Professor Spence confused epidemic growth and economic growth today in his Princeton Brunnemeyer talk, I thought, and absolutely failed in explaining his unusual “Doubling Days” graph, which was central to his presentation. I really still have no idea what he meant, and when the moderator asked him, he himself couldn’t explain it.
He had five stages of the effects of the epidemic on growth, which also seemed confused to me. Here’s my redo:
1. Epidemic grows speedily. It has few direct effects until the public realizes, or the government.
2. People get scared and start responding. The citizenry stop going to restaurants. The government imposes travel restrictions. The citizenry gets worried about a recession adn stops spending and businesses stop investing. The economy has a sharp downturn.
3. In some countries, the government imposes very strong measures— lockdowns– that are extremely costly,and the economy collapses. (not South Korea, not Taiwan, not Sweden).

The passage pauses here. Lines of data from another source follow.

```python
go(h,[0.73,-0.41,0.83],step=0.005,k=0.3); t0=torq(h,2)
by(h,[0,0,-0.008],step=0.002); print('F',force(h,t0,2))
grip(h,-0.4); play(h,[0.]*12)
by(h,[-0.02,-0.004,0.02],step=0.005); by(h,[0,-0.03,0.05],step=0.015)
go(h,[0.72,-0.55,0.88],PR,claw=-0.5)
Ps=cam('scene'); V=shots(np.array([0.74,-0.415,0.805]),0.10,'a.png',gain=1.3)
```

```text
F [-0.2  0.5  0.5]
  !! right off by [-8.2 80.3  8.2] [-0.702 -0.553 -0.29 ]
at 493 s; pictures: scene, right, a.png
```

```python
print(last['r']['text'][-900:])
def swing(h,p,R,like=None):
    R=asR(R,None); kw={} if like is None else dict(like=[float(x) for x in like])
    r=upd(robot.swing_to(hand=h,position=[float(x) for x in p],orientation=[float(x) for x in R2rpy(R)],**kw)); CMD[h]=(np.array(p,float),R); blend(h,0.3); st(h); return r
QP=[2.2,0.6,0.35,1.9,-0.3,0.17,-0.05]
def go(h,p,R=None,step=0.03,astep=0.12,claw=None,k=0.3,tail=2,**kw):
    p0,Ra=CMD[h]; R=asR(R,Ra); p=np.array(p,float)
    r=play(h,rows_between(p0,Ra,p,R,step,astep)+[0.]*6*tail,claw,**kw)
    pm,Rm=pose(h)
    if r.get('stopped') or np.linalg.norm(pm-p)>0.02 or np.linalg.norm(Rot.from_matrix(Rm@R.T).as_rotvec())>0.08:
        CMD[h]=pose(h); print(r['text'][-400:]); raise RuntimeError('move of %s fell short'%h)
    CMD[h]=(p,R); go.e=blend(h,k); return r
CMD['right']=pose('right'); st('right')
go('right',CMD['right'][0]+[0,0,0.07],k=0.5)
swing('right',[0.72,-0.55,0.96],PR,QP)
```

4. The epidemic spreads. People take voluntary extreme cautionary measures— universities go to online classes and send studetns home, offices go online, small busienss owners decide to shut downa and take a long vacation. This hurts the economy a lot, regardless of government lcokdown. This is what happened in Sweden.
5. Recession hits because of (3) and (4). We are just starting to get there, I think. Even if the epidemic suddenly ended, the recession would still occur. Many businesses have died of covid19 and it takes a couple of year for those resources to be reallocated in some new business. Bankruptcy proceedings are still going on in the courts.
6. Longterm effects of government policy hit— inflation or high taxes from the earlier high spending, people permanently leaving the labor force and staying on government welfare payments, etc.
It is important to note that the direct effect– people getting sick and dying— is small, in direct material terms. When old people die, that actually helps GDP per capita considerably.